Common Hand Problems in Diabetics
Diabetes is a systemic disease with wide ranging manifestations due to defects in insulin production or organ receptor sensitivity to this critical hormone. It has profound effects on the cells comprising the circulatory, nervous and connective tissue systems. This widespread involvement of systems is expressed in the hand, a complex organ of function comprising multiple tissue types.
The treatment requires recognizing the diverse expression of this disease in this wonderful tool that is both an organ of functioning expression as well as sensation. Typically, diabetes patients have symptoms that are due to these problems going unrecognized. Often times, they are not severe, and hence are not brought to the attention of the primary care physician or endocrinologist. In other cases, the symptoms are not recognized as being a manifestation of a very treatable problem. The hand surgeon should be involved at an early time when any of these symptoms present as the pathology can be arrested at an early stage and avoid more severe morbidity.
Numbness or tingling in the fingers is often ignored until it becomes persistent or painful. This if often interpreted as neuropathy and occurs commonly in the foot. However, the foot is much more commonly involved with neuropathy and leads to different and more severe problems with ulceration, since it is a weight-bearing organ. This tingling, or “paresthesias”, is more often due to nerve compression in the upper extremity. Most commonly, carpal tunnel syndrome is present, which is median nerve compression at the level of the wrist. It is actually due more to inflammation of the surrounding flexor tendons, rather than direct pathology of the nerve itself. The nerve can be more sensitive to compression if an element of neuropathy is present. Patients typically complain of numbness or tingling in the thumb or central fingers. This is often worse at night and can cause difficulty sleeping. Chronic and severe compression of the nerve leads to weakness of the thumb with subsequent difficulty in many daily tasks.
The diagnosis of carpal tunnel syndrome is usually made through a careful history and physical exam of the hand, and confirmed by nerve conduction studies, which measure the electrical conduction of the median nerve through the wrist. The treatment initially consists of sleeping with a night splint, which keeps the wrist in a neutral position, and high doses of vitamin B6. Anti-inflammatories may help as well, and in certain indications a cortisone injection in the wrist. However, the majority of cases with significant persistent symptoms will require a decompression of the carpal canal to take pressure off the median nerve.

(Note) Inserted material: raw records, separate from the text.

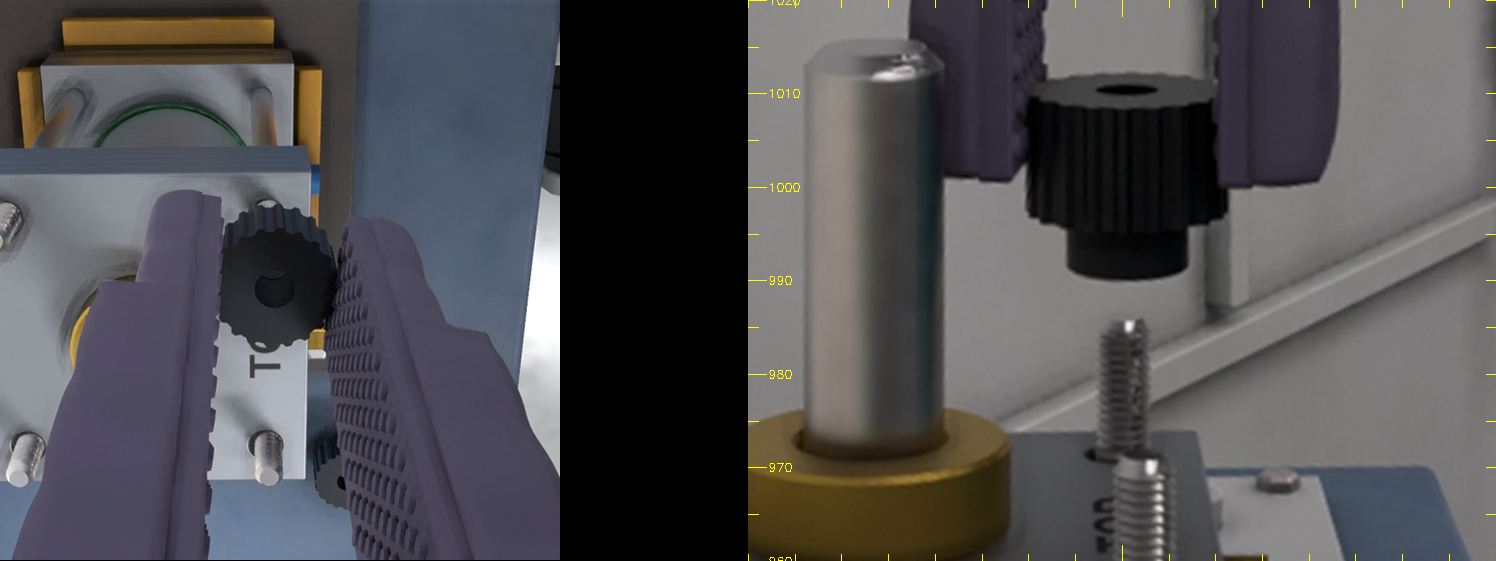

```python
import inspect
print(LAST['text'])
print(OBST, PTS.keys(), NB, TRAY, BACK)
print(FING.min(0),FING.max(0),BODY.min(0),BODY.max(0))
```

This has been traditionally done by an open incision, but can now be done endoscopically in a minor procedure with local anesthesia. Patients can use the hand immediately after the outpatient procedure, and only need to miss a minimum amount of work and can usually forego any therapy.
The cause of carpal tunnel syndrome is really a thickening and inflammation of the tendons that pass in the tunnel along with the delicate nerve. This same tendonitis deep in the wrist causes mechanical problems and pain farther along in the palm. Inflammation of these flexor tendons as they travel to the finger leads to pain in the palm of the hand with occasional “triggering” or catching of the tendon in the tunnel as the patient attempts to extend the finger after flexing. Occasionally, the problem is severe enough that the finger locks, and the opposite hand is used to forcibly extend the digit. This can be accompanied with considerable pain that often radiates up the arm, and difficulty in making a tight fist, particularly in the morning upon awakening. The treatment is quite simple, involving either reducing the tendon inflammation or opening the tunnel through which it passes. A Corticosteroid injection along the tendon sheath is very effective, unless the patient experiences locking where the mechanical problem is more profound and requires a mechanical solution. A trigger finger release is done by a small incision in the palm and opening the tight sheath containing the tendon allowing it to glide once again. In isolated cases of trigger finger, we can even do this percutaneously, without making an incision. This is also done under local anesthesia, and the dressing is removed the very next morning by the patient himself. Open release of the tendon pulley is usually done in conjunction with a carpal tunnel release, as they commonly occur together since they are different manifestations of the same pathology.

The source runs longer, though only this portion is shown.